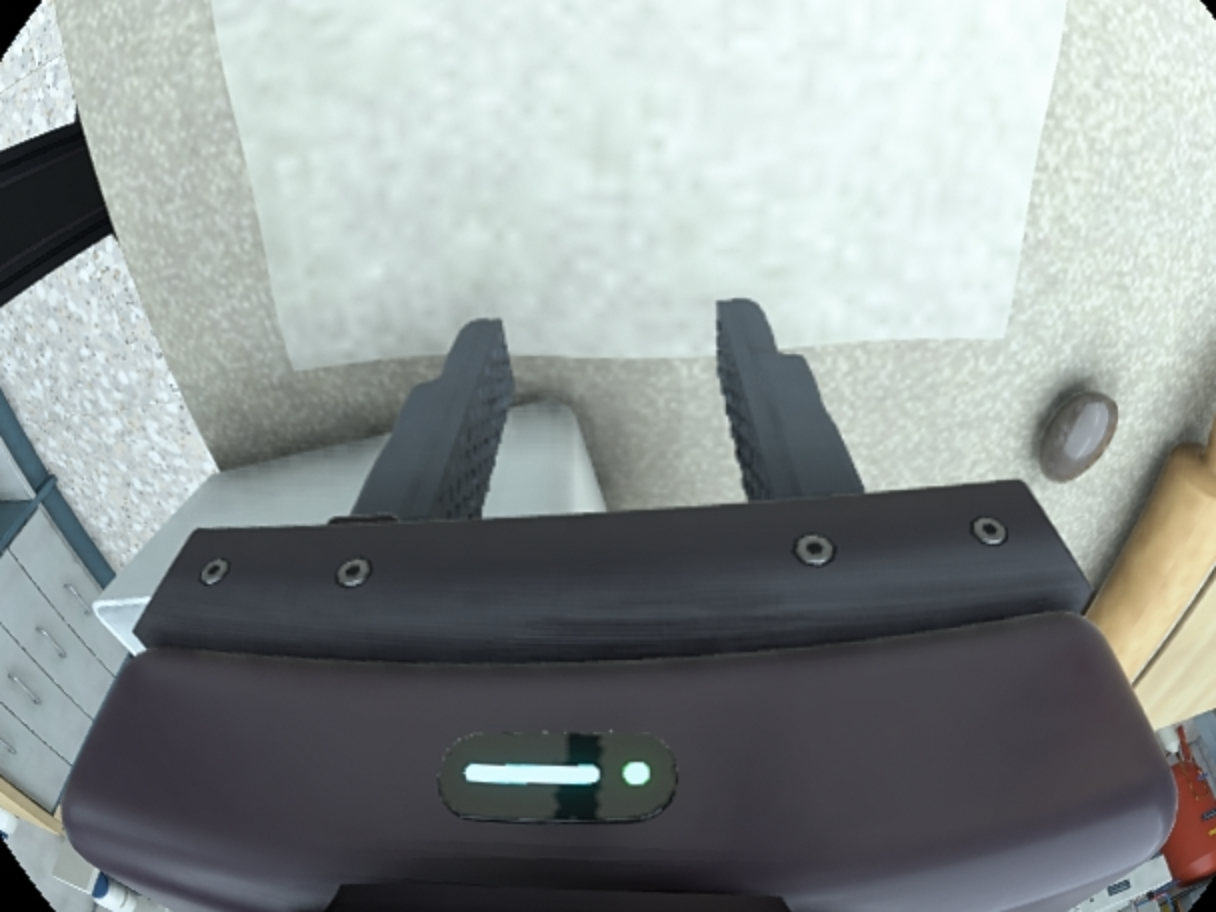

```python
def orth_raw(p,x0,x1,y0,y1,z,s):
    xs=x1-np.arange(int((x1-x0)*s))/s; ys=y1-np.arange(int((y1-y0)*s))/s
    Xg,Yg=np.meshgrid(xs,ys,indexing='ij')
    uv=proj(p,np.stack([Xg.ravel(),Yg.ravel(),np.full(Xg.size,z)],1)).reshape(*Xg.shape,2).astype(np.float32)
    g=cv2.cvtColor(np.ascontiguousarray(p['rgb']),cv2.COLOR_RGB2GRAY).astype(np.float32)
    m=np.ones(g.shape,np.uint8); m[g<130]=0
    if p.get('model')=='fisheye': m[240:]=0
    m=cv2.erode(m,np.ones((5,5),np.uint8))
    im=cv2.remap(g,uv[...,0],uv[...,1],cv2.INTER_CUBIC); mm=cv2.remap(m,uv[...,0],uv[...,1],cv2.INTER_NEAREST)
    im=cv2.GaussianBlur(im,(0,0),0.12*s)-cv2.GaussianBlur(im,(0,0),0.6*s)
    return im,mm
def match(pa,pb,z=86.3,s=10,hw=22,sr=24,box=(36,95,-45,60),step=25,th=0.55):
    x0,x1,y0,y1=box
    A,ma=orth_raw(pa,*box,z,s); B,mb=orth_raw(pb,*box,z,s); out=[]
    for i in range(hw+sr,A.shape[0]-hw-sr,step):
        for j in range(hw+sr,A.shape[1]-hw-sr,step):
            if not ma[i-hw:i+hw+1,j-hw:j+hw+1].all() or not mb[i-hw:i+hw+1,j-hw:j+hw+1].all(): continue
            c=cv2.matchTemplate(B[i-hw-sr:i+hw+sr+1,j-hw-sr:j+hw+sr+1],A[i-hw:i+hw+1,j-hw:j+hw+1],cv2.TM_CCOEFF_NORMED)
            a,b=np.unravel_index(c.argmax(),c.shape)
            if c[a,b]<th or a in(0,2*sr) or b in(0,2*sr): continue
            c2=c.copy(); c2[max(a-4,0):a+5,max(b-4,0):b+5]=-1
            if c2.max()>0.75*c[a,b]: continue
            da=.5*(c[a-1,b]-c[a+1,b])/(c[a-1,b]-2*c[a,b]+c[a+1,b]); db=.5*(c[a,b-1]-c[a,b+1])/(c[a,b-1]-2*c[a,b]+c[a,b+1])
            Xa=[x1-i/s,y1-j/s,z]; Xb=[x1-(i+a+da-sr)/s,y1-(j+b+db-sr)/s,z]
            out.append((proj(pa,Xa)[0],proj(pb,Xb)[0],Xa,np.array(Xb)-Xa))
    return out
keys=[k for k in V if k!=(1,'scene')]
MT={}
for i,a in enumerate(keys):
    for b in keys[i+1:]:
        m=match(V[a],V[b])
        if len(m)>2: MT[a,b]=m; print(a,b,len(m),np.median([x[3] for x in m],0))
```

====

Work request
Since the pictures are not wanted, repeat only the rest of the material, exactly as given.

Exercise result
```python
def orth_raw(p,x0,x1,y0,y1,z,s):
    xs=x1-np.arange(int((x1-x0)*s))/s; ys=y1-np.arange(int((y1-y0)*s))/s
    Xg,Yg=np.meshgrid(xs,ys,indexing='ij')
    uv=proj(p,np.stack([Xg.ravel(),Yg.ravel(),np.full(Xg.size,z)],1)).reshape(*Xg.shape,2).astype(np.float32)
    g=cv2.cvtColor(np.ascontiguousarray(p['rgb']),cv2.COLOR_RGB2GRAY).astype(np.float32)
    m=np.ones(g.shape,np.uint8); m[g<130]=0
    if p.get('model')=='fisheye': m[240:]=0
    m=cv2.erode(m,np.ones((5,5),np.uint8))
    im=cv2.remap(g,uv[...,0],uv[...,1],cv2.INTER_CUBIC); mm=cv2.remap(m,uv[...,0],uv[...,1],cv2.INTER_NEAREST)
    im=cv2.GaussianBlur(im,(0,0),0.12*s)-cv2.GaussianBlur(im,(0,0),0.6*s)
    return im,mm
def match(pa,pb,z=86.3,s=10,hw=22,sr=24,box=(36,95,-45,60),step=25,th=0.55):
    x0,x1,y0,y1=box
    A,ma=orth_raw(pa,*box,z,s); B,mb=orth_raw(pb,*box,z,s); out=[]
    for i in range(hw+sr,A.shape[0]-hw-sr,step):
        for j in range(hw+sr,A.shape[1]-hw-sr,step):
            if not ma[i-hw:i+hw+1,j-hw:j+hw+1].all() or not mb[i-hw:i+hw+1,j-hw:j+hw+1].all(): continue
            c=cv2.matchTemplate(B[i-hw-sr:i+hw+sr+1,j-hw-sr:j+hw+sr+1],A[i-hw:i+hw+1,j-hw:j+hw+1],cv2.TM_CCOEFF_NORMED)
            a,b=np.unravel_index(c.argmax(),c.shape)
            if c[a,b]<th or a in(0,2*sr) or b in(0,2*sr): continue
            c2=c.copy(); c2[max(a-4,0):a+5,max(b-4,0):b+5]=-1
            if c2.max()>0.75*c[a,b]: continue
            da=.5*(c[a-1,b]-c[a+1,b])/(c[a-1,b]-2*c[a,b]+c[a+1,b]); db=.5*(c[a,b-1]-c[a,b+1])/(c[a,b-1]-2*c[a,b]+c[a,b+1])
            Xa=[x1-i/s,y1-j/s,z]; Xb=[x1-(i+a+da-sr)/s,y1-(j+b+db-sr)/s,z]
            out.append((proj(pa,Xa)[0],proj(pb,Xb)[0],Xa,np.array(Xb)-Xa))
    return out
keys=[k for k in V if k!=(1,'scene')]
MT={}
for i,a in enumerate(keys):
    for b in keys[i+1:]:
        m=match(V[a],V[b])
        if len(m)>2: MT[a,b]=m; print(a,b,len(m),np.median([x[3] for x in m],0))
```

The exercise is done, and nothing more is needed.